The Elixir of Love review – an intoxicating brush with a snake oil salesman
Hackney Empire, London
English Touring Opera’s witty production sets this Donizetti comedy at the seaside, complete with donkey rides, fish and chips and a persuasive conman
A programme essay asks what there is to laugh about in Donizetti’s Elixir of Love. It’s a good question to ask about an opera whose two main characters spend much of the evening being unhappy. But the answer, in Martin Constantine’s well judged new production for English Touring Opera, is - plenty. With witty sets and costumes by April Dalton, Constantine’s production neatly transports the setting from rural Italian village to English coastal town, but with no loss of the music’s sparkle, affability or poignancy.

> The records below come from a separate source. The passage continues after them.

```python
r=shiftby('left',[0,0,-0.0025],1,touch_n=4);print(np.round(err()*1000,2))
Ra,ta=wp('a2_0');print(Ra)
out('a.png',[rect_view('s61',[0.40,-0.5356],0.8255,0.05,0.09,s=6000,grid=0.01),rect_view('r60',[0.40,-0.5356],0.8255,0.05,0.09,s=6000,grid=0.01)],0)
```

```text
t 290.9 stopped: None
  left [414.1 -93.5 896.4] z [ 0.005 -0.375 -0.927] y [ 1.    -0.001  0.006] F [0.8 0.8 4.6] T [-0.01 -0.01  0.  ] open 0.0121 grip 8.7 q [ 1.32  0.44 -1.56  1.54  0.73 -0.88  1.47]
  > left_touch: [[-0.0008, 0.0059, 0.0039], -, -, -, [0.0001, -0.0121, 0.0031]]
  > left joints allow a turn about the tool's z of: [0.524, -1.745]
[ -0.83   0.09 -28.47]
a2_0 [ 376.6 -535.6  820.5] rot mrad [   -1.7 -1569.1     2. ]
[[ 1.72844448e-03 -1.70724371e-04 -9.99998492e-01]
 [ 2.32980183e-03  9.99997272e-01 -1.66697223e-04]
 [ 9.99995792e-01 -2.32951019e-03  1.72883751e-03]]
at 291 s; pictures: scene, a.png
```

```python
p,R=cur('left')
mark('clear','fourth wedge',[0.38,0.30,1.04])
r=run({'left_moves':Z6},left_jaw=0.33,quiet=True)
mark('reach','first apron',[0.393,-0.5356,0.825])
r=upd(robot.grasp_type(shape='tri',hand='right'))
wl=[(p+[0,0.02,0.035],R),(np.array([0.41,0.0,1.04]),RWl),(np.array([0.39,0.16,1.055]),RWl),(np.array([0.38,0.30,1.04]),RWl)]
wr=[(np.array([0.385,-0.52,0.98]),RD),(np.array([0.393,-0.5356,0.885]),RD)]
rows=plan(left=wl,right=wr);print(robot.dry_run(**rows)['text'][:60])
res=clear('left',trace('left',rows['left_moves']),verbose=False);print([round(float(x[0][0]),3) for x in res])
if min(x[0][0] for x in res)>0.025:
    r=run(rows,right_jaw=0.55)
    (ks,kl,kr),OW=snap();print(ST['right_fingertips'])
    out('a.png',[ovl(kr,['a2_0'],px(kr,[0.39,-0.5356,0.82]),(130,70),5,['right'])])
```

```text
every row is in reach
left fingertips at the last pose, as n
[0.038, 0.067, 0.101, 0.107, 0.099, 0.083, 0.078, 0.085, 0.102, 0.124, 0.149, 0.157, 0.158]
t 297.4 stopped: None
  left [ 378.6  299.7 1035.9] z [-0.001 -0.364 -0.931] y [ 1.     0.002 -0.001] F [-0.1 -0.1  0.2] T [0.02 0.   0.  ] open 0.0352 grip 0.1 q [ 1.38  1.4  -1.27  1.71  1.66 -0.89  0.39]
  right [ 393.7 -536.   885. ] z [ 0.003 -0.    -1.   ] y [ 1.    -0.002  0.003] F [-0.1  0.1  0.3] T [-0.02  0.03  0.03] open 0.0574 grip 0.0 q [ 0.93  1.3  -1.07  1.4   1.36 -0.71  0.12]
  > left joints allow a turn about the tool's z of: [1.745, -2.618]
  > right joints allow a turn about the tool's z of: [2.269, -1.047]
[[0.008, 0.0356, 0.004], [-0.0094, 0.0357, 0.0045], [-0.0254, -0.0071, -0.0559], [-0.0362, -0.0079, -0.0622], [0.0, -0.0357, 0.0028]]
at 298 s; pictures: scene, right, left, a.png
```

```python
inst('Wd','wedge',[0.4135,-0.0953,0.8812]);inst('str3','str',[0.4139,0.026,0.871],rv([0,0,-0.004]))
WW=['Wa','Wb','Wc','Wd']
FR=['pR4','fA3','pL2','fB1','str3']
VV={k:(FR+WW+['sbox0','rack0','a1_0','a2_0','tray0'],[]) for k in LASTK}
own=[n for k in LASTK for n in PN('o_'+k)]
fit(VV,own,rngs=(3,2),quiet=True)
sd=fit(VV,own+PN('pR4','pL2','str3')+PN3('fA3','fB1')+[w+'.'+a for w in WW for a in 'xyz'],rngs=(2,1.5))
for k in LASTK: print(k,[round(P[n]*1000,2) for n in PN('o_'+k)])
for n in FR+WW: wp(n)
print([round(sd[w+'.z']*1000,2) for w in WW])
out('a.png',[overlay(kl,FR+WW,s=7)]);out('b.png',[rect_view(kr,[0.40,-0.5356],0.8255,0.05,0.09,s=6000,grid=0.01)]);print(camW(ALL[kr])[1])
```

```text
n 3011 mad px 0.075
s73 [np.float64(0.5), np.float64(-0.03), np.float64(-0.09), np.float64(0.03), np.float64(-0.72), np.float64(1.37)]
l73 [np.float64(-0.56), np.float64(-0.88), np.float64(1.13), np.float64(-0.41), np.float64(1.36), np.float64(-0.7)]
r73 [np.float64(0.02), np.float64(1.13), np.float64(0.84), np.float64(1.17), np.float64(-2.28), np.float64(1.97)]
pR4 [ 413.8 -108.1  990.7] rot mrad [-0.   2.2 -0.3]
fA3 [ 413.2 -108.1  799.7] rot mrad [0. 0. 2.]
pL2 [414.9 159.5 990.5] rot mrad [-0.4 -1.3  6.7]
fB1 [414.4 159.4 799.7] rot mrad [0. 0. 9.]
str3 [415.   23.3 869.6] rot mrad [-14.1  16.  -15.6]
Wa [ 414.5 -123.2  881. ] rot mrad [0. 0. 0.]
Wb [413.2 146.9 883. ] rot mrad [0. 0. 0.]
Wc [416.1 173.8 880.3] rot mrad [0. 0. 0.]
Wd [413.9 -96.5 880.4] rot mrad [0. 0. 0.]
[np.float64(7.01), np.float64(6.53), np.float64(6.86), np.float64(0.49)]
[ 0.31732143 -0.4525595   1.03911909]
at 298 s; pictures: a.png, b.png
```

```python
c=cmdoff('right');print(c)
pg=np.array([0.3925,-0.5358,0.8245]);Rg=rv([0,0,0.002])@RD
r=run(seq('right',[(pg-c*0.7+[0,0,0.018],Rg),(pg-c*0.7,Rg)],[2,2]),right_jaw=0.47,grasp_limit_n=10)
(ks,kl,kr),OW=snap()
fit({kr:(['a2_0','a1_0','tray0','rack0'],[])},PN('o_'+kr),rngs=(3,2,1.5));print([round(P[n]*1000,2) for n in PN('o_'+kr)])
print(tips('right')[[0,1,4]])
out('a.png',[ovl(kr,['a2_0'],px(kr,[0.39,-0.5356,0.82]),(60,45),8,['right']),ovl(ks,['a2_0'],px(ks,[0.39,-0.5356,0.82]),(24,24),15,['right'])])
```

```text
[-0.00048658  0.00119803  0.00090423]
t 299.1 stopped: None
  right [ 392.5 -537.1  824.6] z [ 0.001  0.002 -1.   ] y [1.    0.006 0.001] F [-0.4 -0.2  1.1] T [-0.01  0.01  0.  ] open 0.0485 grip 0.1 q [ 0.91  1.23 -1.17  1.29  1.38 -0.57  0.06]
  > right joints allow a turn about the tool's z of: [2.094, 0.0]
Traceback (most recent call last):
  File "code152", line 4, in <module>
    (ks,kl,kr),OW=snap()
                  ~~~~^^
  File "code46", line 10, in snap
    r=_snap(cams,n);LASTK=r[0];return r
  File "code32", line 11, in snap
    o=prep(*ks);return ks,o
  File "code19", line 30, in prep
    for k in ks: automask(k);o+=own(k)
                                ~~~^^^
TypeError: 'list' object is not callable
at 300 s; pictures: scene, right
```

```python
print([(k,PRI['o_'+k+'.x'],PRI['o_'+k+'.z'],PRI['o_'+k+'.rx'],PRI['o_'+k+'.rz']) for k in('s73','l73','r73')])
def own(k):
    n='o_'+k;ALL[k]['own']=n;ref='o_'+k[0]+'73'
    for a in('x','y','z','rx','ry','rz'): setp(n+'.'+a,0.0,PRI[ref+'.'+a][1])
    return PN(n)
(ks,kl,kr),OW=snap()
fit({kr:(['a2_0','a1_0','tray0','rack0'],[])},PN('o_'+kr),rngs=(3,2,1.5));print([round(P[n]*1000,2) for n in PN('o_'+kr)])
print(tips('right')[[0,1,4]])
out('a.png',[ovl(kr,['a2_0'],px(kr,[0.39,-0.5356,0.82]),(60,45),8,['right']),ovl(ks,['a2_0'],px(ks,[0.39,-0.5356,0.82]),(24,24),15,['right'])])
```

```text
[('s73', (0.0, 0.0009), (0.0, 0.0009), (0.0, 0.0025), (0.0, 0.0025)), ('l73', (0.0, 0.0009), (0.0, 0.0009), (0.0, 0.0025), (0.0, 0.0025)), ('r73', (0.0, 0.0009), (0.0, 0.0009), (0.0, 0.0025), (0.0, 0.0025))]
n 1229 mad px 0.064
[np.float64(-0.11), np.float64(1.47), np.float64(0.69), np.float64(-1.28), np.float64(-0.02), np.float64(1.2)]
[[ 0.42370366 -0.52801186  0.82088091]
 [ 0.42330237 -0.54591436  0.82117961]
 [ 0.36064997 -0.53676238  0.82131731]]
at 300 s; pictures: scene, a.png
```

The setting offers Constantine the use of almost every available cliche of the rundown English seaside resort – there are donkey rides, a fish and chip van, a pair of lifeguards, a solitary fisherman in sou’wester and oilskins, as well as a theatre that has seen better days. Though it stops short of the Donald McGill world of double entendre postcards, that’s maybe because there’s a contemporary point being made here too. A conman from outside arrives in town to play the pivotal role in this opera, and Dr Dulcamara’s snake-oil elixir has a delicate whiff of Farage, never overstated, about it.